Shen Yun Draws On ‘Universal Spirituality’
PHILADELPHIA—Shen Yun Performing Arts loaned a colorful vision of a culture clouded in mystique and ancient wisdom to an audience at Merriam Theater on Ash Wednesday.
“It was fascinating,” said Kevin Van Sloten, a business professor at Southern New Hampshire University, who attended the performance with Susan Van Sloten.
New York-based Shen Yun was founded on a mission to revive China’s 5,000 years of divinely inspired culture. Van Sloten said it came with a broad message.
“Something along the lines of how to behave and treat your fellow man and how to treat yourself. And how to take care of yourself with things that are important to this world.”
He said he thought Shen Yun “would be fascinating” for his students.

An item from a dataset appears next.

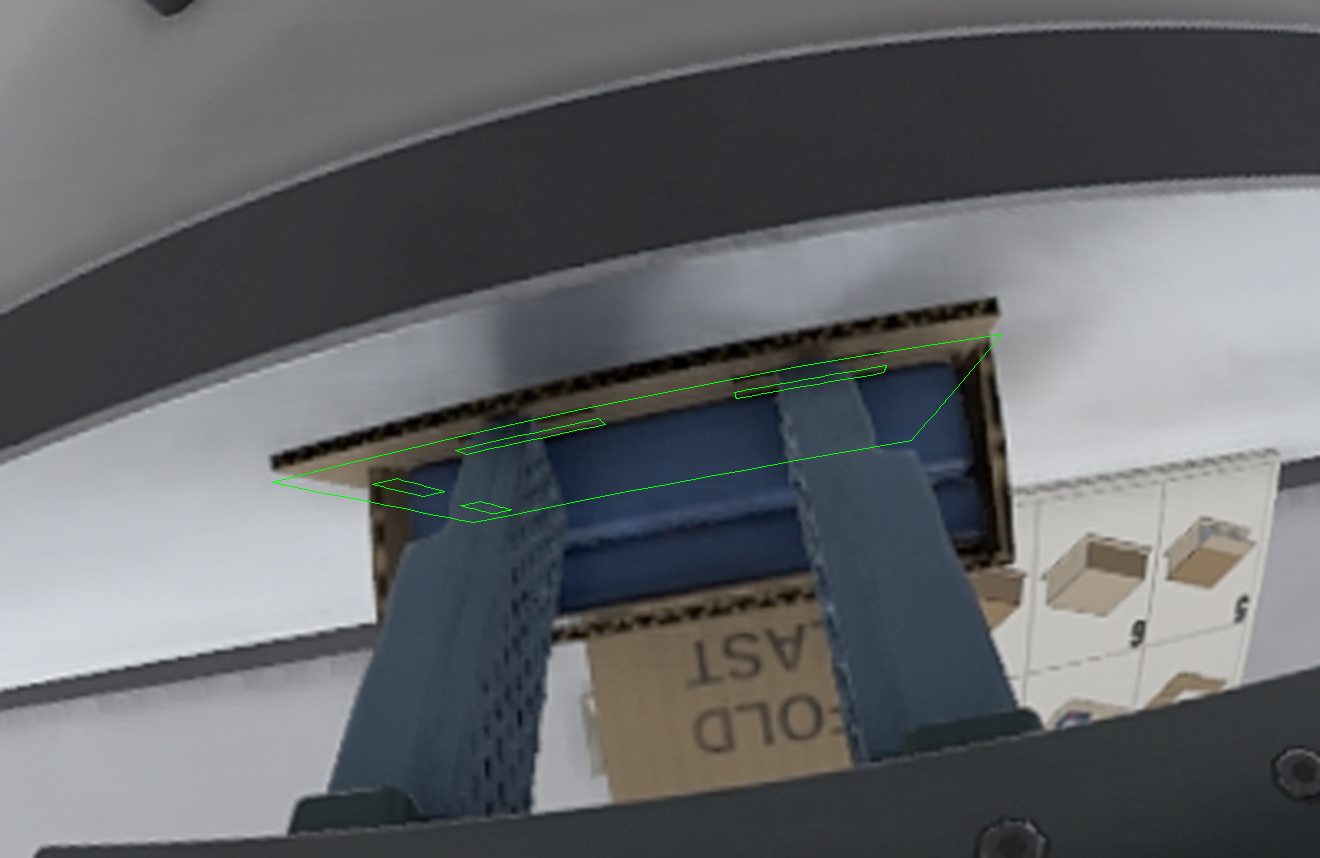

“I think it would be awesome. Too many times today students are restricted to thinking about their own teeny world, and if they saw a show like this, I think it would broaden their minds, and broaden their outlook on the world, on other people of other cultures, on how they act, how they think, how they dance, and what things are important to them.”
Shen Yun bases its performance on the traditions of classical Chinese dance and the artistic traditions of China’s diverse ethnicities. It draws upon the long history and rich culture of the world’s longest continuous civilization.
China has stood for 5,000 years even as other empires, from the Greeks to the Roman Kingdom, and Empire rose and fell. China would see dynasties collapse and different people rule from different mountain tops, but the people and their shared memory have remained.
Until the communist revolution of 1949, that shared memory was rooted with a powerful vision of earthly divinity.
Shen Yun had a significant role to play, said Susan Van Sloten, retired from the military and private sector.
“Their work is as great ambassadors for the culture of China. Certainly, anyone seeing it would want to know more and be interested in the culture. I hope that they are successful,” she said.
“I would agree with that completely,” said Kevin Van Sloten. “It’s an amazing bit of culture that most of the world is unaware of—and they should be.”
Diane Turco, a project manager for a cabinetry business, said Shen Yun gave her “enlightening” new insight into where traditional Chinese culture started.
“It was that universal spirituality, I think it exists everywhere, and I think it really came through. I wasn’t aware that it was that engraved in the Chinese culture.”
Friend Bob Reed, a maintenance manager at a place that manufacturers machinery, shared a similar if differently worded description.
“I think I could sum it up from something that was said and presented: spiritual beings dancing with God.”
“That’s what dance is; that’s what singing is; that’s what breath is.”
That’s also what the root of traditional Chinese culture is: a veneration for the divine and an attempt to live in harmony with this ultimate goodness.